Biden delay on China military-linked firms leaves US investors in limbo

Bondholders enter 'wait-and-see mode' amid confusion over how administration will tackle legacy of Trump's executive orders banning transactions with many companies

Biden delay on China military-linked firms leaves US investors in limbo
A subsidiary of Aviation Industry Corporation of China, which makes the J-31 stealth fighter, pictured, for the People's Liberation Army Air Force, received more than $700 million of orders for a $200 million bond sale. Photo by Reuters.

(ATF) The US administration’s delay of some restrictions on investments in companies linked to the Chinese military has left American investors in limbo.

In the final weeks of Donald Trump's presidency, US-China relations plumbed new lows, with his executive order banning investments in companies his administration said were linked to Chinese military activities. Many of them deny those claims, which China's government says lacks evidence.

Stock listings were quickly removed from US exchanges and global indexes, but then a string of amendments and explanations followed the November order.

On January 27, the Biden administration issued an amended executive order permitting trading in securities “of an entity whose name closely matches, but does not exactly match, the name of a Communist Chinese military company” until May 27, extending the deadline by four months.

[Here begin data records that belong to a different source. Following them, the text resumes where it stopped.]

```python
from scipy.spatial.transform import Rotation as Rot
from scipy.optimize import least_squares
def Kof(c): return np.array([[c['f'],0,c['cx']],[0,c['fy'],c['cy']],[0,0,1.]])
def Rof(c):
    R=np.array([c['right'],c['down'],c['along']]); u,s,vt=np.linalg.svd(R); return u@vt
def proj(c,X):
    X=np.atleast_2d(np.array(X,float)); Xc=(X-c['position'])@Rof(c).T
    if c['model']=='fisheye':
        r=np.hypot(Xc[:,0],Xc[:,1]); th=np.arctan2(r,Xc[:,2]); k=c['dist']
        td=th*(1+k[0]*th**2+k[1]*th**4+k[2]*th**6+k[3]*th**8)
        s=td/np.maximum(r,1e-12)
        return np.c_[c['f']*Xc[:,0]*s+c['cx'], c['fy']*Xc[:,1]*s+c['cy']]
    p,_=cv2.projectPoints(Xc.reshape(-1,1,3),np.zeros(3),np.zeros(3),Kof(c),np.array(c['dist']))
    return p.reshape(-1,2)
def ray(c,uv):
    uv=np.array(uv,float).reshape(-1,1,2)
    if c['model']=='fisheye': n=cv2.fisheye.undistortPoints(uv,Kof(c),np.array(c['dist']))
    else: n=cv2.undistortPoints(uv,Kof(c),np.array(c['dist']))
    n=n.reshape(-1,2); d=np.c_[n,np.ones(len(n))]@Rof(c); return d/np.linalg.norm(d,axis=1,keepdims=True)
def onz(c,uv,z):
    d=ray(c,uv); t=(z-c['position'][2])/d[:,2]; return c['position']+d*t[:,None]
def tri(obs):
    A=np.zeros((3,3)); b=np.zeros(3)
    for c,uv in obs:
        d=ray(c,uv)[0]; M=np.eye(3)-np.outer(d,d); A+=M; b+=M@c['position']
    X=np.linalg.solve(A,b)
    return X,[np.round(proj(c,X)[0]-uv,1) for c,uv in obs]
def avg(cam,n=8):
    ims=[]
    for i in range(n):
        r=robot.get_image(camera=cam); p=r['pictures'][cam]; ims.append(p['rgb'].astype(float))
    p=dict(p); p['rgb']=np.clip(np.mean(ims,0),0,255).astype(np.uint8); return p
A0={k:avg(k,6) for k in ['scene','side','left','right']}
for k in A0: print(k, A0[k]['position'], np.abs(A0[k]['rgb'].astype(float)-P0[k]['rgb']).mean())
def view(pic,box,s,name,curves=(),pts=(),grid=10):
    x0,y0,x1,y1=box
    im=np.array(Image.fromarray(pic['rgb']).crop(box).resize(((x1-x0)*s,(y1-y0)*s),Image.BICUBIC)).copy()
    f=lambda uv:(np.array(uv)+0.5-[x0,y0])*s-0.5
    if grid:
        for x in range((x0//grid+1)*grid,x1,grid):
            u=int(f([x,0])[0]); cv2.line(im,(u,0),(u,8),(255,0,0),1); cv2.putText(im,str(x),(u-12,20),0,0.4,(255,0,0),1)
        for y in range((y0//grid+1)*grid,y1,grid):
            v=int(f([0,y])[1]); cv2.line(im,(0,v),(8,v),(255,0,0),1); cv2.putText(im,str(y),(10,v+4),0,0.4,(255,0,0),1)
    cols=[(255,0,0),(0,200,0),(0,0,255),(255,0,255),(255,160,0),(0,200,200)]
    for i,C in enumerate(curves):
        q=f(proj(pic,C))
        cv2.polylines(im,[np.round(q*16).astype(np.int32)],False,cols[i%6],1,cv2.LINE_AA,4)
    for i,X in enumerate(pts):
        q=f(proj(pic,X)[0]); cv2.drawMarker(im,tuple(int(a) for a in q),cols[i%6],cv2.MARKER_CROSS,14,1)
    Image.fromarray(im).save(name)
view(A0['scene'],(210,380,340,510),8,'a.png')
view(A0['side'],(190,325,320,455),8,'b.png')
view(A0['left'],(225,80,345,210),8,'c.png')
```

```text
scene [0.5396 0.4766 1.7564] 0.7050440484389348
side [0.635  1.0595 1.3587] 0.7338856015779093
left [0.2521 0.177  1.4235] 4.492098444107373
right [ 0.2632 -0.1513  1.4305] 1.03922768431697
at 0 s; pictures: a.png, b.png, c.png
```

"We have now entered wait-and-see mode until we get clarity as to what the new administration will do," Paul Lukaszewski, head of corporate debt for Asia Pacific at Aberdeen Standard Investments, told Reuters.

'TIME TO GAIN EXPOSURE'

Restrictions on US-based investors and citizens could affect nearly $60 billion worth of bonds, according to JPMorgan. The average yield on bonds issued by subsidiaries of the restricted companies and which mature in 2029 and 2030 stands at 3.1%, more than 200 basis points over the current US 10-year note yield.

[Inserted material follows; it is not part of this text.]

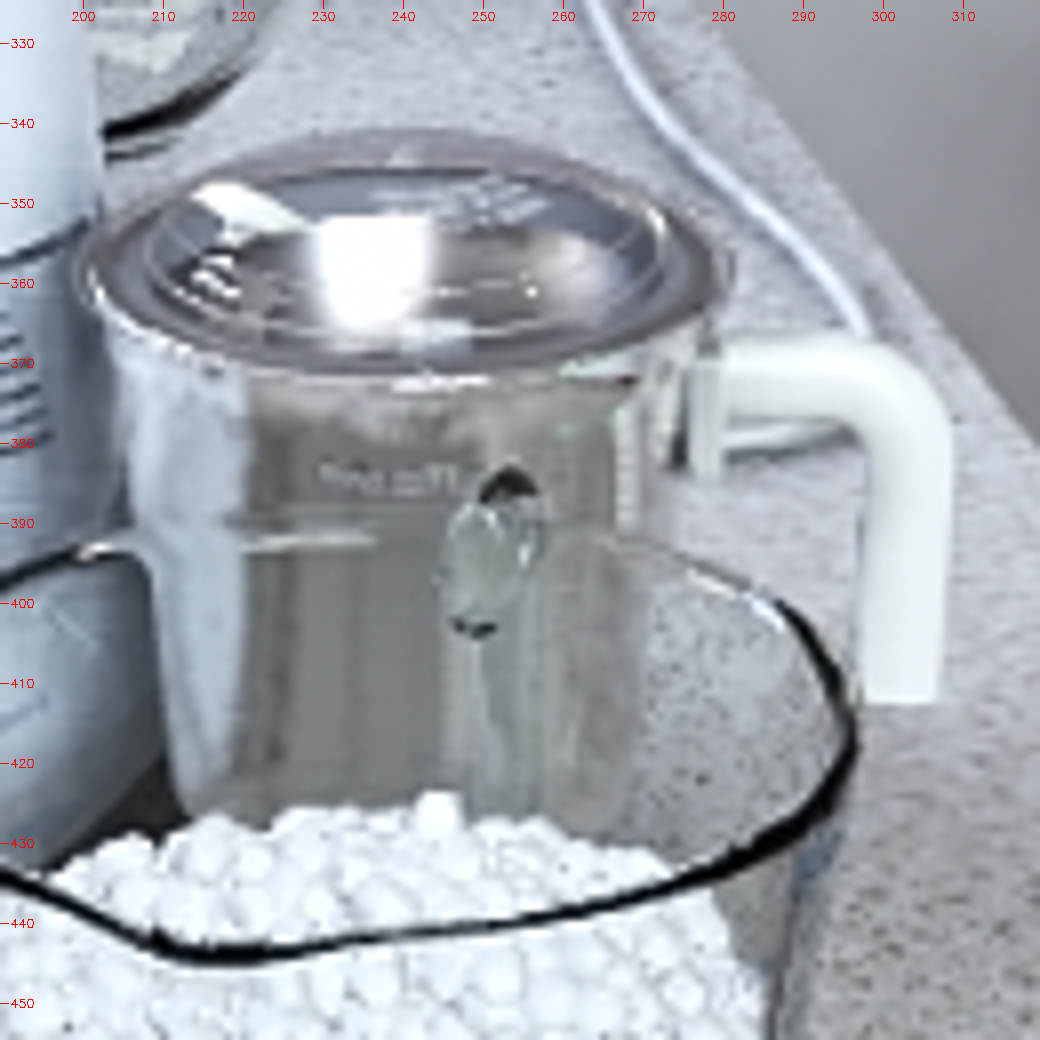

JPMorgan noted it "could be the time to gain exposure to these bonds for those investors who can," predicting the fundamental impact on most of these credits would be "minimal to manageable."

While Biden's team has yet to spell out its approach, few expect sweeping changes.

“Biden is much less enthusiastic about capital market related measures,” said Kees Houte, the China head of Zurich-based EFG Bank. “However, though he can reverse Trump's executive orders when he becomes president, we see a very low chance for it to happen, as doing so will make him look too soft on China.”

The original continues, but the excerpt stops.